К нему самому не раз являлись ходоки из Салтыков и с воплями: «Ты наш отеч, мы твои дети!» - валились на колени, целовали ему руку и плакались о каких-то притеснениях и неправдах, над ними учиняемых. Бурмистры, старосты, приказчики и прочие утеснители салтыковских мужиков путались в голове князя, он не понимал сбивчивой крестьянской речи, чуждой его офранцуженному слуху, но, рисуясь перед товарищами (сцены эти разыгрывались в вестибюле корпуса), говорил со снисходительным и вполне «отеческим» видом: «Ладно, ладно, разберемся. Ужо я приеду и наведу порядок». «Отеч родимый, не забудь детей своих!» - взывали мужики, а старик-швейцар с медалью за альпийский поход Суворова, смахивая слезу, говорил: «Добрый, до чего же добрый барин, как мужика чувствует! Хорошо за таким барином жить». - За что тут же получал на шкалик и деловито гнал обнадеженных мужиков вон.

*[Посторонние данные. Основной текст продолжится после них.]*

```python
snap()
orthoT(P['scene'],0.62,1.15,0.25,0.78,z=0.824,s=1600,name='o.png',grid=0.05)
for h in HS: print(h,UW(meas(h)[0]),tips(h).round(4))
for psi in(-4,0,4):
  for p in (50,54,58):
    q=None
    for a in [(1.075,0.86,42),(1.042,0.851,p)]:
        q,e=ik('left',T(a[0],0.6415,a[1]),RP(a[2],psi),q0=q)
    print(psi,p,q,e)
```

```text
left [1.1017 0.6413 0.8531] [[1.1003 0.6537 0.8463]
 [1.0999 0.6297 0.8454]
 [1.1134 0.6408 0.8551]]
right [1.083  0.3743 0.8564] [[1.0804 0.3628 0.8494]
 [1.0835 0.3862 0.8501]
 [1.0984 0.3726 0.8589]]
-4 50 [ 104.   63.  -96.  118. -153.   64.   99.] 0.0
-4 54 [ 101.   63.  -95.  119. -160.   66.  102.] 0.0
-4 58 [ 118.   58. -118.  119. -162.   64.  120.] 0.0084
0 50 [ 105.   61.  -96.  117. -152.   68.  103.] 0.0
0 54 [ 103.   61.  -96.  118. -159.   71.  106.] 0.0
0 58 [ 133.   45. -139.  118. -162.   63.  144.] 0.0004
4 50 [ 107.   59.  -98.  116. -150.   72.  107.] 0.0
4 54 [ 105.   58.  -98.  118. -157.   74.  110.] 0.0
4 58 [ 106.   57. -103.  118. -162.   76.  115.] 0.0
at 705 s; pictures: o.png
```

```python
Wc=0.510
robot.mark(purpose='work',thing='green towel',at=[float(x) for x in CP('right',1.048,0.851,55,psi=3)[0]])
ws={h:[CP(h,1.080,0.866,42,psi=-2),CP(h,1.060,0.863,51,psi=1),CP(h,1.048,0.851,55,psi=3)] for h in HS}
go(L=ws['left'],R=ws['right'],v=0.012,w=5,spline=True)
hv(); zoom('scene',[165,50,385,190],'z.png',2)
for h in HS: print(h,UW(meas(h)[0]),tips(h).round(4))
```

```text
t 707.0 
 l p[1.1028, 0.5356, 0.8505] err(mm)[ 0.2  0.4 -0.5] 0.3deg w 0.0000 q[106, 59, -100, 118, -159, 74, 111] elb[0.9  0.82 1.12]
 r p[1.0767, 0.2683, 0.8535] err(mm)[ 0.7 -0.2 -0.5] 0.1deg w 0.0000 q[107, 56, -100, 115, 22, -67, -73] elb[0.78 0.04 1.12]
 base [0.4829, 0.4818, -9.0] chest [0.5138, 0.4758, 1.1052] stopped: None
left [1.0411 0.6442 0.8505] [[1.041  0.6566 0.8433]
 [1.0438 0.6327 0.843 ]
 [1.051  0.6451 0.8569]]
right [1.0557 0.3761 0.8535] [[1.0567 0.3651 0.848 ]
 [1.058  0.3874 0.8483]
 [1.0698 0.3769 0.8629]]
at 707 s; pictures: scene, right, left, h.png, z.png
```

«А так ли уж хорош был ваш Дегтярев?» - важно спросил Юрка, исполнившийся сословной солидарности. Небольшой, коренастый, с начинающей лысеть ото лба к темени головой и твердыми грустными глазами, Ломакин тихо спросил: «А я вам хорош?» Юрка густо покраснел. Он преклонялся перед Ломакиным, смотрел на него «с колен». Да ведь не признаешься в таком, и он неловко пробормотал: «Хорош, конечно». - «А Дегтярев был на десять голов выше». - «Уж вы скажете!.. Почему же Шереметевы не дали ему вольную? Ведь отпускали других. Меценаты, сколько народных талантов открыли. У них лучший хор, театр!..» - «А известно ли вашему сиятельству, что ни один крепостной не пошел добровольно в их капеллу, предпочитая долю землепашца? Старый граф объявил в Борисовке, откуда и мы с Дегтяревым родом, что положит басам и тенорам по пятидесяти рублей в год жалованья, довольствие продуктами и платьем, а семьям даст облегчение от налогов». «Это благородно!» - вскричал Юрка. «Очень. Только все равно никто не польстился, и тогда в хор стали брать силком. Иные голосистые мужики и бабы нарочно хрипоту и сипоту на себя наводили, чтобы только в хор не идти». «Какой дикий народ!» - неискренне возмутился Голицын. Как ни далек он был от деревенской жизни, а все же понял: нужны веские причины, чтобы предпочесть капелле полевые работы и барщину. Видать, крепко спрашивали с певучих мужиков и баб в шереметевском хоре! И, словно подтверждая его мысли, Ломакин произнес почти шепотом: «Дальше от барина, дальше от смерти».

Голицын был сбит с толку. Он не раз слышал - чаще краем уха, - что мужик строгость любит, и не пытался вникнуть в истинность этого утверждения. Оно казалось непреложным, как бытие бога. Не нужно доказательств, что бог есть, - оглянись вокруг, и ты во всем увидишь дело его рук. Так же очевидно, что мужика надо держать крепко, иначе он и сам пойдет в распыл, и завалится вся стройная система миропорядка. Мужик сам это понимает, потому и вопит: «Отеч наш, яви милость!» - и бухается на колени. А если мужик петь способен, то ничего от этого не меняется, он все делает из-под палки, ибо по низменной природе своей ленив, нерадив, беспечен, лжив и вороват. И пьян при малейшей возможности. Недаром сокрушался его дядя Долгоруков, редкой доброты человек, что русский мужик всякую минуту жизни в чем-нибудь виноват: он или украл, или прибил жену, или обманул соседа, или обругал ребенка, или совершил дурное над бессловесной тварью, или согрешил против господа. Щадя мужицкое самолюбие бывшего крепостного, выхваченного редким даром из подлого состояния, Голицын возразил как можно мягче: конечно, и Шереметевым случалось обижать своих людей, но к строгим, принудительным мерам вынуждало непослушание мужиков, косное и темное непонимание ими собственного блага.